Ao transferir a produção agrícola para regiões tropicais, as nações importadoras, muitas vezes, deixam de levar em consideração os impactos ambientais globais, optando por uma abordagem mais conveniente para si mesmas, mas devastadora para os países produtores. Essa externalização da produção tem um preço ambiental altíssimo, que está sendo pago com a extinção de espécies e a degradação de ecossistemas inteiros.

Soluções urgentes para proteger a biodiversidade

O estudo deixa claro que, para reverter essa tendência, é essencial que políticas globais sejam implementadas para proteger as regiões ricas em biodiversidade e promover cadeias de abastecimento de alimentos mais sustentáveis. Medidas que incentivem a preservação de habitats naturais em países tropicais e que exijam práticas agrícolas mais responsáveis são cruciais para reduzir a perda de biodiversidade.

Proteger esses ecossistemas requer uma mudança na forma como o comércio internacional de alimentos é conduzido, com foco na sustentabilidade e na responsabilidade ambiental compartilhada.

Além disso, consumidores e governos em países importadores, como Estados Unidos, China e países da União Europeia, precisam se comprometer com a origem dos alimentos que consomem. Ao priorizar a compra de produtos certificados como sustentáveis, ou ao apoiar práticas agrícolas que minimizem o impacto ambiental, esses países podem ajudar a reduzir a pressão sobre as regiões tropicais e promover um uso mais sustentável dos recursos naturais.

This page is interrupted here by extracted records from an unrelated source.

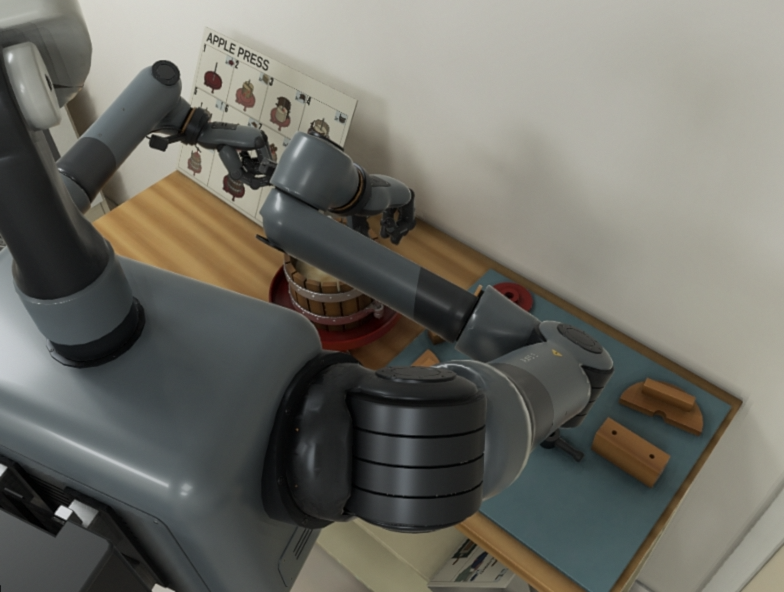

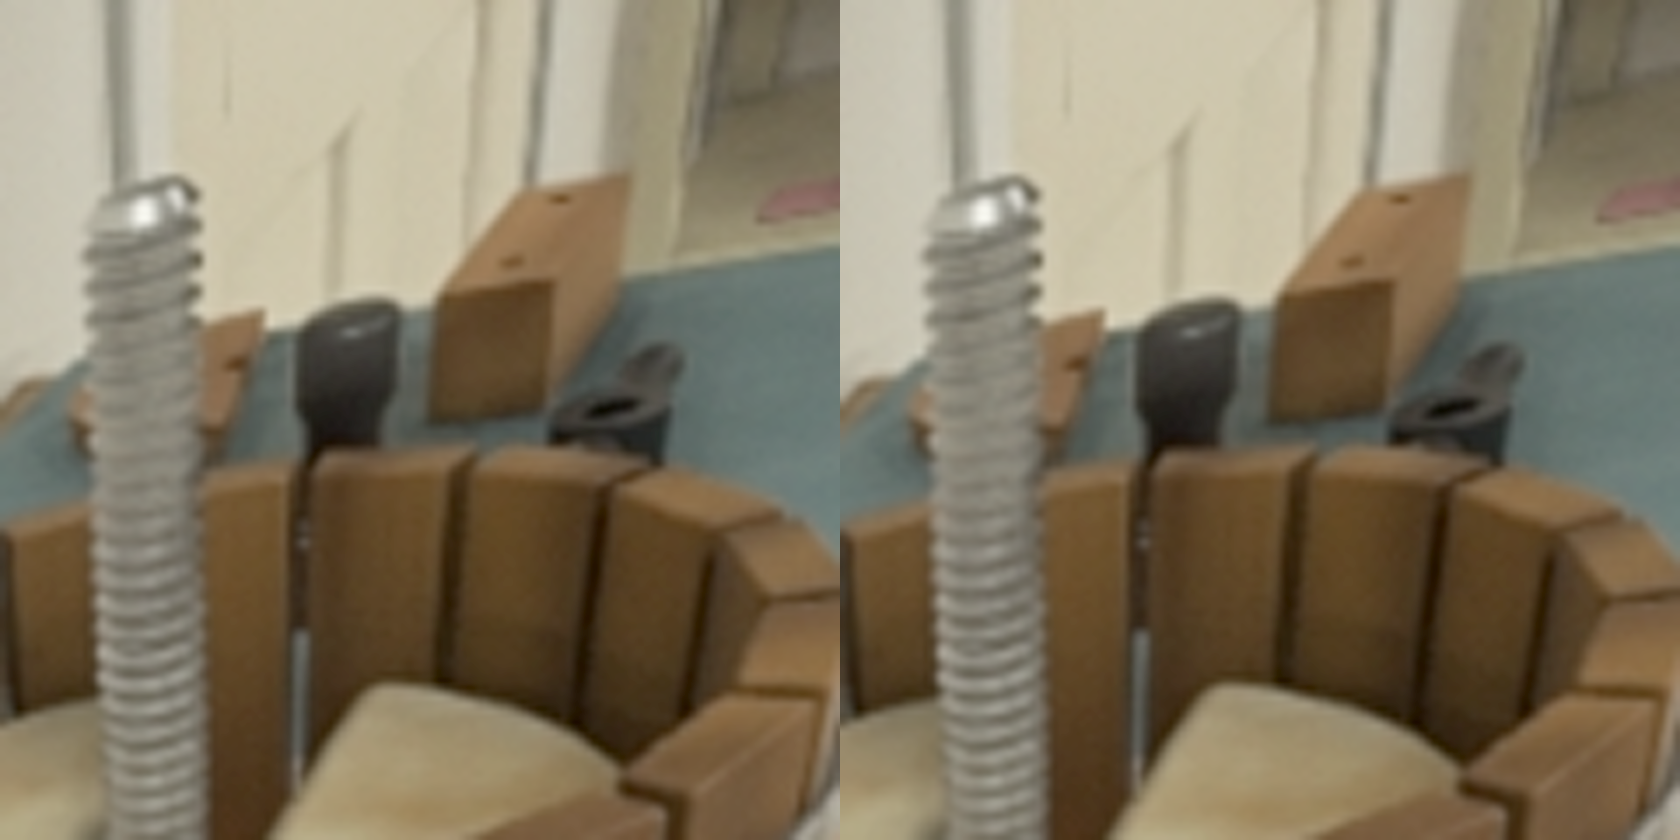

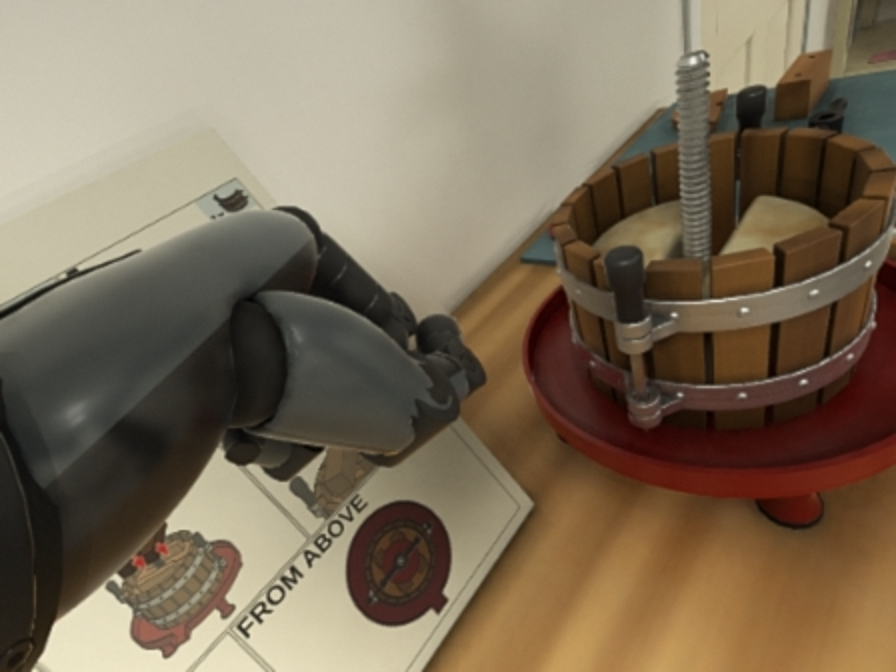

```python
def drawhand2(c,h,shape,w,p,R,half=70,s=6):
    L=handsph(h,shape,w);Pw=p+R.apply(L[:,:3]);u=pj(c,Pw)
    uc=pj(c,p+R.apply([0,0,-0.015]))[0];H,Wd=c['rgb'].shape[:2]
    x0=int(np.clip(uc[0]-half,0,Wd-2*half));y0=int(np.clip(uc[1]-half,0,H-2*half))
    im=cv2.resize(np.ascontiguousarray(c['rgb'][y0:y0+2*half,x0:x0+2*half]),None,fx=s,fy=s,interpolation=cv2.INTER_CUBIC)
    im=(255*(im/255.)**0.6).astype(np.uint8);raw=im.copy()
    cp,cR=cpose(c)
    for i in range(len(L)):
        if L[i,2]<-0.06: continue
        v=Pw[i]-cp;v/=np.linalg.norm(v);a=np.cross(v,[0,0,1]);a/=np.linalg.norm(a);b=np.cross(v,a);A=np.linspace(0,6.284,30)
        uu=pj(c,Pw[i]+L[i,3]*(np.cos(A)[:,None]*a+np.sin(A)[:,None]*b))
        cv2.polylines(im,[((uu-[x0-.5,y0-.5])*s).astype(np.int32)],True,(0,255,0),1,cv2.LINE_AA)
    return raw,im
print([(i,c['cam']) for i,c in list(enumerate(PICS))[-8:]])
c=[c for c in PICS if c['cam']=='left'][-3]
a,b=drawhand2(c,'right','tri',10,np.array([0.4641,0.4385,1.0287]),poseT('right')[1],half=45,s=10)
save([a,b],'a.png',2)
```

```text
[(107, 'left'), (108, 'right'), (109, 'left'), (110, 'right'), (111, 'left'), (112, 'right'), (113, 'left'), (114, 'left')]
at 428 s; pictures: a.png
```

A conservação da biodiversidade é um desafio global que exige uma resposta coletiva. Embora muitos países estejam adotando medidas para restaurar seus próprios ecossistemas, o impacto global das suas decisões de importação está criando um ciclo de destruição nas regiões mais ricas em biodiversidade do planeta.

O futuro da biodiversidade global depende das ações que tomarmos hoje para proteger os ecossistemas mais vulneráveis do mundo. É hora de agir para garantir que a natureza continue a prosperar para as próximas gerações.